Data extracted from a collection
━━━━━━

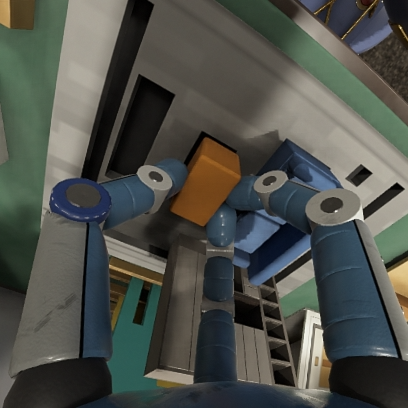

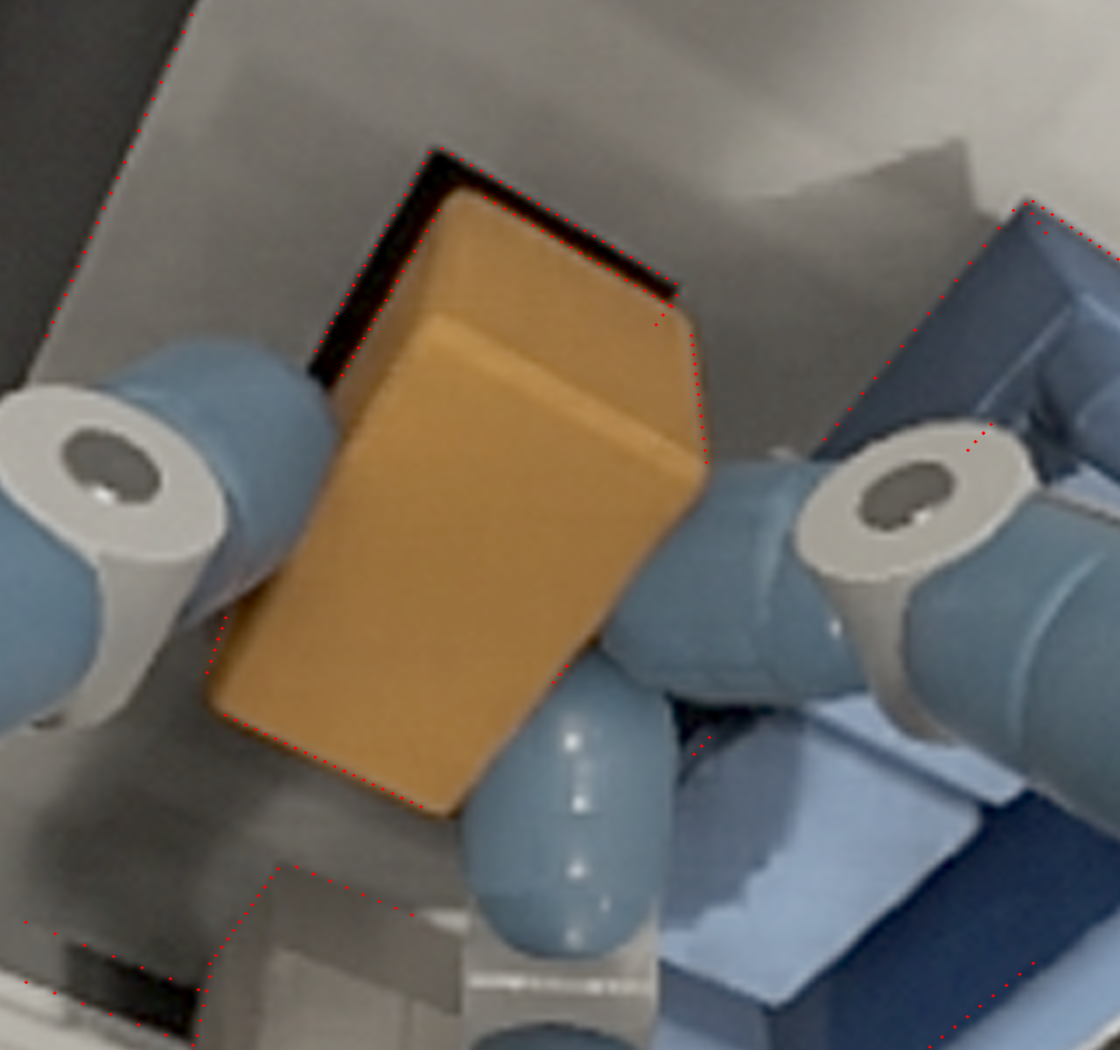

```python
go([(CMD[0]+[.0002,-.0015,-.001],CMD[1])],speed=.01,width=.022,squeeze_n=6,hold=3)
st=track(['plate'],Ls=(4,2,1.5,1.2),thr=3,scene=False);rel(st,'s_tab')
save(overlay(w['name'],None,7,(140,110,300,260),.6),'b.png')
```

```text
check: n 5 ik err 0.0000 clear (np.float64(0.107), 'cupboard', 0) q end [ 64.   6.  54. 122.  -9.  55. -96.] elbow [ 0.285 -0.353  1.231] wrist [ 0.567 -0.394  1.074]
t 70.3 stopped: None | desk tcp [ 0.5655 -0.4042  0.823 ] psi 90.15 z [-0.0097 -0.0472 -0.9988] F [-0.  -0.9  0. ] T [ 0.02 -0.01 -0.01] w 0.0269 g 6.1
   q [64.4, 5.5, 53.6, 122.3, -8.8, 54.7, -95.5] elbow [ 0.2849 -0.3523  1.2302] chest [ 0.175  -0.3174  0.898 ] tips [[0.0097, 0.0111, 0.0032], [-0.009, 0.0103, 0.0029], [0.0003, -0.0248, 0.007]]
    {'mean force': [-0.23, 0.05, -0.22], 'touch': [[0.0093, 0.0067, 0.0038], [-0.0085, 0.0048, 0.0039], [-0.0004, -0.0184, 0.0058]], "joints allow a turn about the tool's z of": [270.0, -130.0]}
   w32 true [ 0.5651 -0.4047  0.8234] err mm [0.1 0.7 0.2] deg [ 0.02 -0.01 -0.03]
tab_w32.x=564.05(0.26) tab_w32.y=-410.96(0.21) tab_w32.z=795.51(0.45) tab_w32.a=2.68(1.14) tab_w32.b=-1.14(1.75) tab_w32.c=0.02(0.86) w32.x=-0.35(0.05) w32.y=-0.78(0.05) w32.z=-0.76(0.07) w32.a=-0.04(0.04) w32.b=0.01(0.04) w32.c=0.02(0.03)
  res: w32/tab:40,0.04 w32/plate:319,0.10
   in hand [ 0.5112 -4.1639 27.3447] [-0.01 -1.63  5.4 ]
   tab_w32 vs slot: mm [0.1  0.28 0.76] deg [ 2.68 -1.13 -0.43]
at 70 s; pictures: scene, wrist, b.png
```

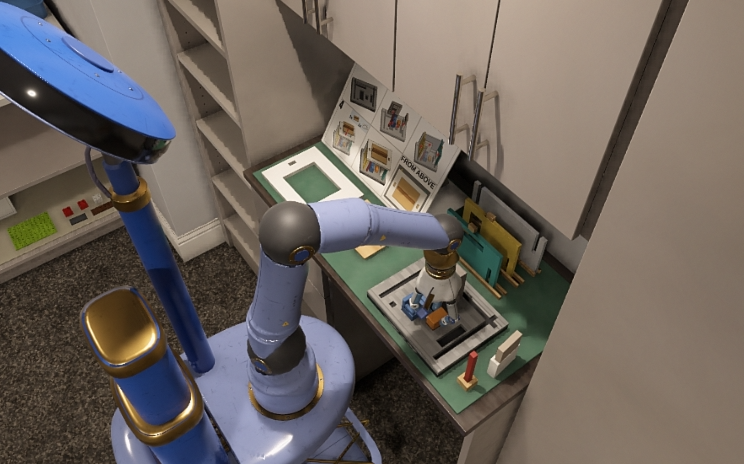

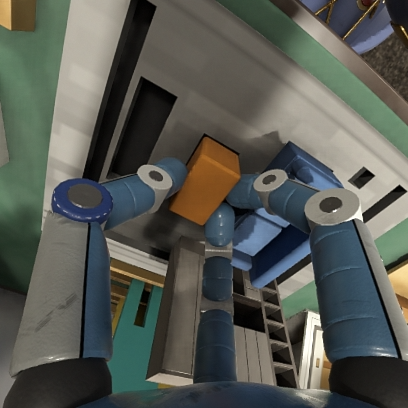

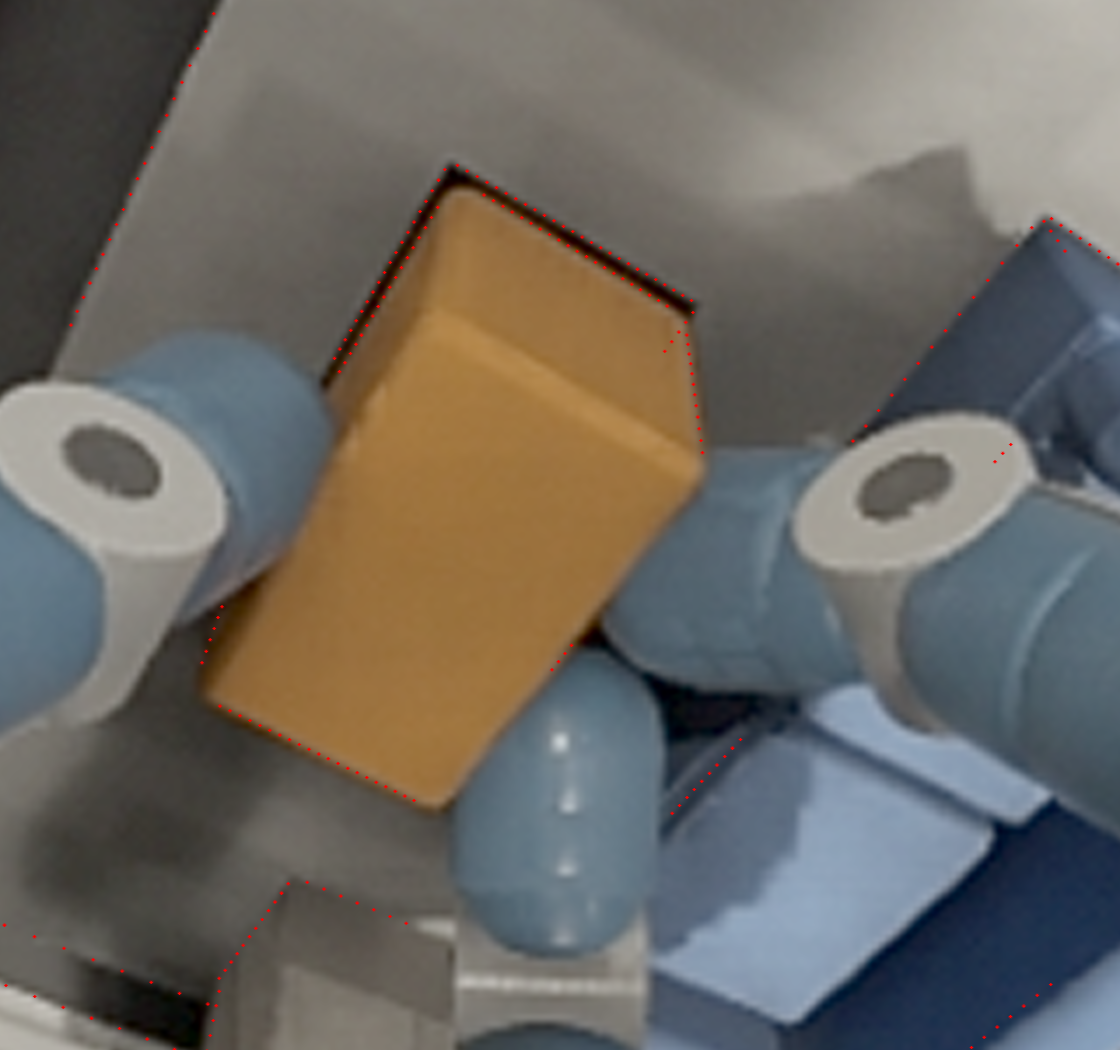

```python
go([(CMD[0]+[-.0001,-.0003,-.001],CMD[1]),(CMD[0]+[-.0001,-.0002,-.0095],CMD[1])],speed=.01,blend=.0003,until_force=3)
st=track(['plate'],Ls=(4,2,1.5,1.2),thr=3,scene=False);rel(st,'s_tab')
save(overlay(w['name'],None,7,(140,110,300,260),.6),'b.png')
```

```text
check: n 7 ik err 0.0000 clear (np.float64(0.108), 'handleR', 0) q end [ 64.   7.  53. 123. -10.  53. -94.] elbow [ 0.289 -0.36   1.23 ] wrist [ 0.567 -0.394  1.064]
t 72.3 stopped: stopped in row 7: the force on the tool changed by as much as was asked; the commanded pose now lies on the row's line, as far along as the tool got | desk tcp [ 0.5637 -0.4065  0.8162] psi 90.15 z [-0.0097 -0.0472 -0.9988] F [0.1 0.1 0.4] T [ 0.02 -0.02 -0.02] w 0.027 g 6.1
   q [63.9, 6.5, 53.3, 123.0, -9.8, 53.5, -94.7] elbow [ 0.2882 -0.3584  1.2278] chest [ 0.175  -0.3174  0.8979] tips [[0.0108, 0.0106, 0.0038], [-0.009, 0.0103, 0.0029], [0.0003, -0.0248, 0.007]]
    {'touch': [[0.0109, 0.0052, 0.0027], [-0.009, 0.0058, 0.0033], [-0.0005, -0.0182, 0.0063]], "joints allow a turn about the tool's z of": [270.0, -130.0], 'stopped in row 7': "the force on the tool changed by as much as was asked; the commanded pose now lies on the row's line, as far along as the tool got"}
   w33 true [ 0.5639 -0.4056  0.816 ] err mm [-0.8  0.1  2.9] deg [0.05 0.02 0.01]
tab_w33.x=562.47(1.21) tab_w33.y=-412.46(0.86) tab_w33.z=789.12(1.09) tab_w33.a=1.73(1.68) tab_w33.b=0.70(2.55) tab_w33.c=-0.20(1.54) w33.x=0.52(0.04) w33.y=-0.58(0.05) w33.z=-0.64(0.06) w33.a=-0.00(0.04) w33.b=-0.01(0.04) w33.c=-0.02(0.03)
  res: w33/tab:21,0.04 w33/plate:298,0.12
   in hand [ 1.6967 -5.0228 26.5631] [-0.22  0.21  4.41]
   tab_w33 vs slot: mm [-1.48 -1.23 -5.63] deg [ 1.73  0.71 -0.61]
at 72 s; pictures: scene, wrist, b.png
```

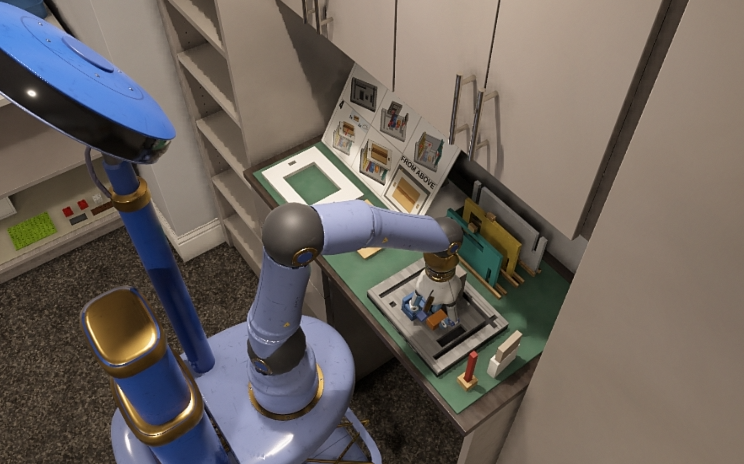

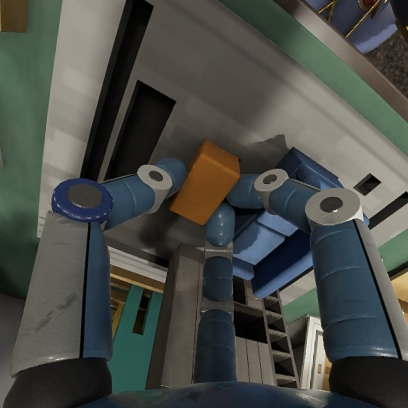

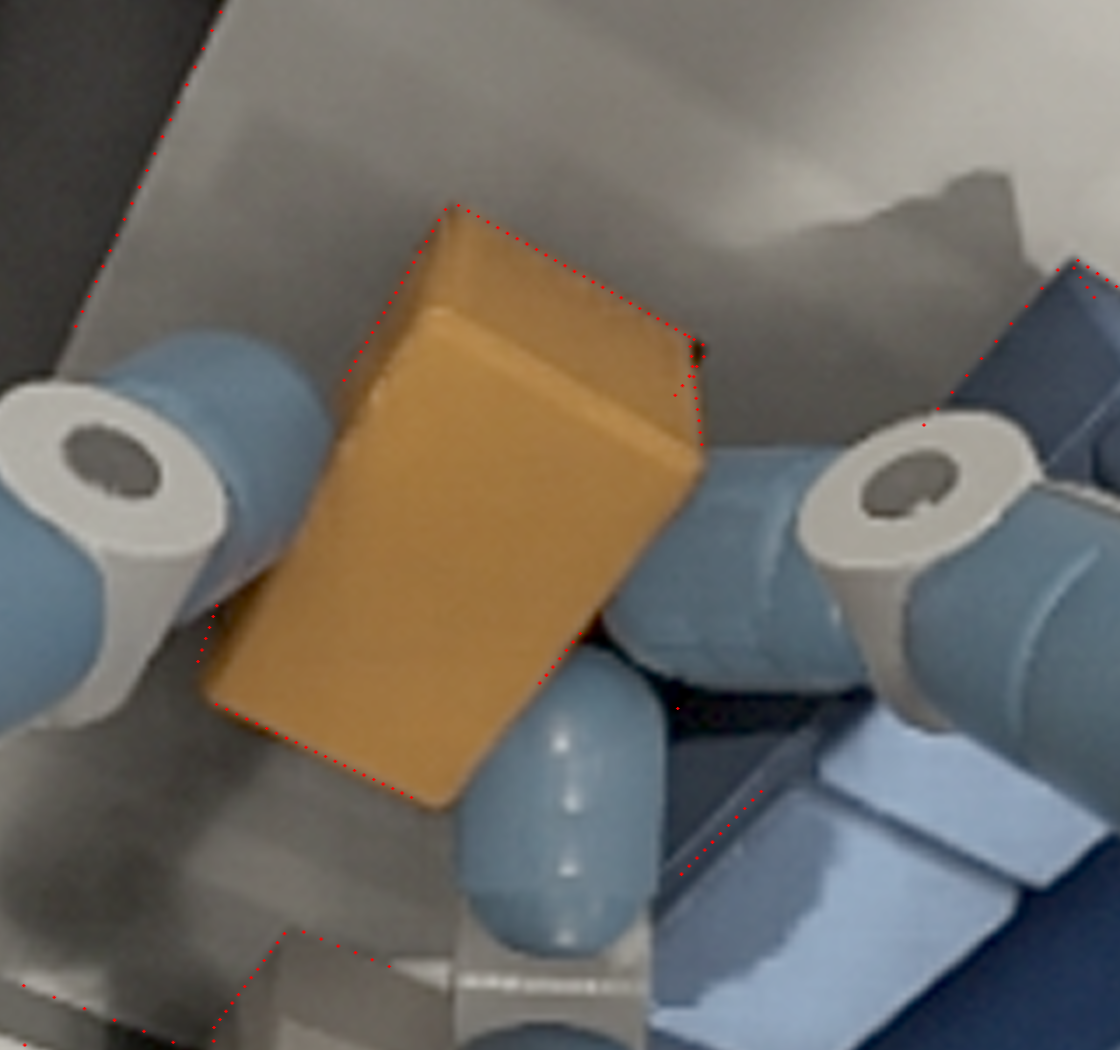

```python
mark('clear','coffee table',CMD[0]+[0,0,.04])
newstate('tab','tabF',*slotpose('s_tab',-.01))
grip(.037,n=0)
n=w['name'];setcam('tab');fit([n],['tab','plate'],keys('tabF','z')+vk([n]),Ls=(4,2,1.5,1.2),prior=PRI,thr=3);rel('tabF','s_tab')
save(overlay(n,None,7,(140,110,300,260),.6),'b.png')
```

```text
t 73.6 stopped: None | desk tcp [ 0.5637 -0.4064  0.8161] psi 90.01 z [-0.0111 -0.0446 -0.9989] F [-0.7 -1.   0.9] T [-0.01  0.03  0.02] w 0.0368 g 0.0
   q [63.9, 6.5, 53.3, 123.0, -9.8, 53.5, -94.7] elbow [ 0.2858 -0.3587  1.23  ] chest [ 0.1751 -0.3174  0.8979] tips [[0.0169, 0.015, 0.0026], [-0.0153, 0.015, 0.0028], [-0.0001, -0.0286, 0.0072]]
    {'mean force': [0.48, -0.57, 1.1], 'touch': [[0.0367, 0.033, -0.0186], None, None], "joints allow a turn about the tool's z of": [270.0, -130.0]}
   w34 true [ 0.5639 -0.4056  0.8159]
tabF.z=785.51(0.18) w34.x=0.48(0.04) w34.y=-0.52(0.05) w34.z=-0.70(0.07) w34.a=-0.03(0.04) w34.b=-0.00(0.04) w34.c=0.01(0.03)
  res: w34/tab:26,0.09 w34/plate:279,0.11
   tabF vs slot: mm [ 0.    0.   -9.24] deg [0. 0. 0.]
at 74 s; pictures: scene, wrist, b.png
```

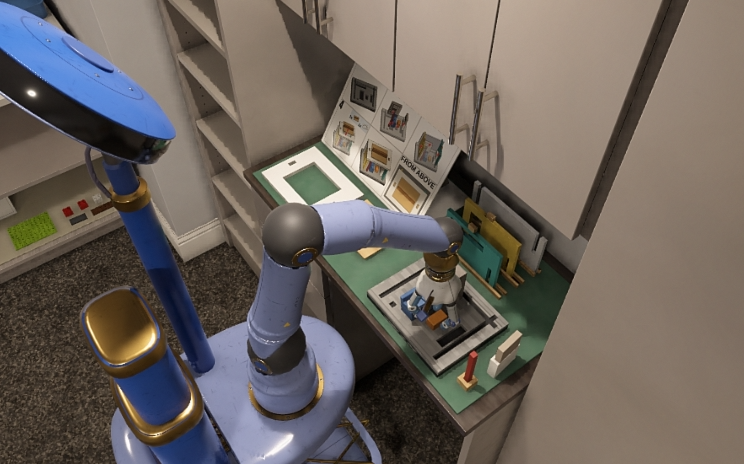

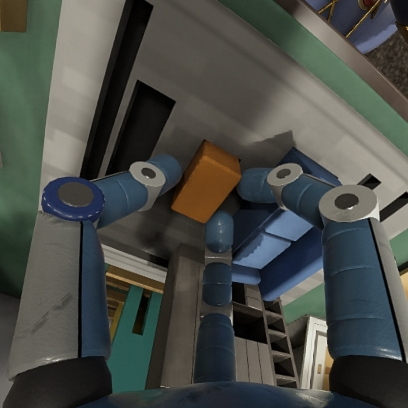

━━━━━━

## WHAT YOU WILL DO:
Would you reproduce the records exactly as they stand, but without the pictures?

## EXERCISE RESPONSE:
```python
go([(CMD[0]+[.0002,-.0015,-.001],CMD[1])],speed=.01,width=.022,squeeze_n=6,hold=3)
st=track(['plate'],Ls=(4,2,1.5,1.2),thr=3,scene=False);rel(st,'s_tab')
save(overlay(w['name'],None,7,(140,110,300,260),.6),'b.png')
```

```text
check: n 5 ik err 0.0000 clear (np.float64(0.107), 'cupboard', 0) q end [ 64.   6.  54. 122.  -9.  55. -96.] elbow [ 0.285 -0.353  1.231] wrist [ 0.567 -0.394  1.074]
t 70.3 stopped: None | desk tcp [ 0.5655 -0.4042  0.823 ] psi 90.15 z [-0.0097 -0.0472 -0.9988] F [-0.  -0.9  0. ] T [ 0.02 -0.01 -0.01] w 0.0269 g 6.1
   q [64.4, 5.5, 53.6, 122.3, -8.8, 54.7, -95.5] elbow [ 0.2849 -0.3523  1.2302] chest [ 0.175  -0.3174  0.898 ] tips [[0.0097, 0.0111, 0.0032], [-0.009, 0.0103, 0.0029], [0.0003, -0.0248, 0.007]]
    {'mean force': [-0.23, 0.05, -0.22], 'touch': [[0.0093, 0.0067, 0.0038], [-0.0085, 0.0048, 0.0039], [-0.0004, -0.0184, 0.0058]], "joints allow a turn about the tool's z of": [270.0, -130.0]}
   w32 true [ 0.5651 -0.4047  0.8234] err mm [0.1 0.7 0.2] deg [ 0.02 -0.01 -0.03]
tab_w32.x=564.05(0.26) tab_w32.y=-410.96(0.21) tab_w32.z=795.51(0.45) tab_w32.a=2.68(1.14) tab_w32.b=-1.14(1.75) tab_w32.c=0.02(0.86) w32.x=-0.35(0.05) w32.y=-0.78(0.05) w32.z=-0.76(0.07) w32.a=-0.04(0.04) w32.b=0.01(0.04) w32.c=0.02(0.03)
  res: w32/tab:40,0.04 w32/plate:319,0.10
   in hand [ 0.5112 -4.1639 27.3447] [-0.01 -1.63  5.4 ]
   tab_w32 vs slot: mm [0.1  0.28 0.76] deg [ 2.68 -1.13 -0.43]
at 70 s; pictures: scene, wrist, b.png
```




```python
go([(CMD[0]+[-.0001,-.0003,-.001],CMD[1]),(CMD[0]+[-.0001,-.0002,-.0095],CMD[1])],speed=.01,blend=.0003,until_force=3)
st=track(['plate'],Ls=(4,2,1.5,1.2),thr=3,scene=False);rel(st,'s_tab')
save(overlay(w['name'],None,7,(140,110,300,260),.6),'b.png')
```

```text
check: n 7 ik err 0.0000 clear (np.float64(0.108), 'handleR', 0) q end [ 64.   7.  53. 123. -10.  53. -94.] elbow [ 0.289 -0.36   1.23 ] wrist [ 0.567 -0.394  1.064]
t 72.3 stopped: stopped in row 7: the force on the tool changed by as much as was asked; the commanded pose now lies on the row's line, as far along as the tool got | desk tcp [ 0.5637 -0.4065  0.8162] psi 90.15 z [-0.0097 -0.0472 -0.9988] F [0.1 0.1 0.4] T [ 0.02 -0.02 -0.02] w 0.027 g 6.1
   q [63.9, 6.5, 53.3, 123.0, -9.8, 53.5, -94.7] elbow [ 0.2882 -0.3584  1.2278] chest [ 0.175  -0.3174  0.8979] tips [[0.0108, 0.0106, 0.0038], [-0.009, 0.0103, 0.0029], [0.0003, -0.0248, 0.007]]
    {'touch': [[0.0109, 0.0052, 0.0027], [-0.009, 0.0058, 0.0033], [-0.0005, -0.0182, 0.0063]], "joints allow a turn about the tool's z of": [270.0, -130.0], 'stopped in row 7': "the force on the tool changed by as much as was asked; the commanded pose now lies on the row's line, as far along as the tool got"}
   w33 true [ 0.5639 -0.4056  0.816 ] err mm [-0.8  0.1  2.9] deg [0.05 0.02 0.01]
tab_w33.x=562.47(1.21) tab_w33.y=-412.46(0.86) tab_w33.z=789.12(1.09) tab_w33.a=1.73(1.68) tab_w33.b=0.70(2.55) tab_w33.c=-0.20(1.54) w33.x=0.52(0.04) w33.y=-0.58(0.05) w33.z=-0.64(0.06) w33.a=-0.00(0.04) w33.b=-0.01(0.04) w33.c=-0.02(0.03)
  res: w33/tab:21,0.04 w33/plate:298,0.12
   in hand [ 1.6967 -5.0228 26.5631] [-0.22  0.21  4.41]
   tab_w33 vs slot: mm [-1.48 -1.23 -5.63] deg [ 1.73  0.71 -0.61]
at 72 s; pictures: scene, wrist, b.png
```




```python
mark('clear','coffee table',CMD[0]+[0,0,.04])
newstate('tab','tabF',*slotpose('s_tab',-.01))
grip(.037,n=0)
n=w['name'];setcam('tab');fit([n],['tab','plate'],keys('tabF','z')+vk([n]),Ls=(4,2,1.5,1.2),prior=PRI,thr=3);rel('tabF','s_tab')
save(overlay(n,None,7,(140,110,300,260),.6),'b.png')
```

```text
t 73.6 stopped: None | desk tcp [ 0.5637 -0.4064  0.8161] psi 90.01 z [-0.0111 -0.0446 -0.9989] F [-0.7 -1.   0.9] T [-0.01  0.03  0.02] w 0.0368 g 0.0
   q [63.9, 6.5, 53.3, 123.0, -9.8, 53.5, -94.7] elbow [ 0.2858 -0.3587  1.23  ] chest [ 0.1751 -0.3174  0.8979] tips [[0.0169, 0.015, 0.0026], [-0.0153, 0.015, 0.0028], [-0.0001, -0.0286, 0.0072]]
    {'mean force': [0.48, -0.57, 1.1], 'touch': [[0.0367, 0.033, -0.0186], None, None], "joints allow a turn about the tool's z of": [270.0, -130.0]}
   w34 true [ 0.5639 -0.4056  0.8159]
tabF.z=785.51(0.18) w34.x=0.48(0.04) w34.y=-0.52(0.05) w34.z=-0.70(0.07) w34.a=-0.03(0.04) w34.b=-0.00(0.04) w34.c=0.01(0.03)
  res: w34/tab:26,0.09 w34/plate:279,0.11
   tabF vs slot: mm [ 0.    0.   -9.24] deg [0. 0. 0.]
at 74 s; pictures: scene, wrist, b.png
```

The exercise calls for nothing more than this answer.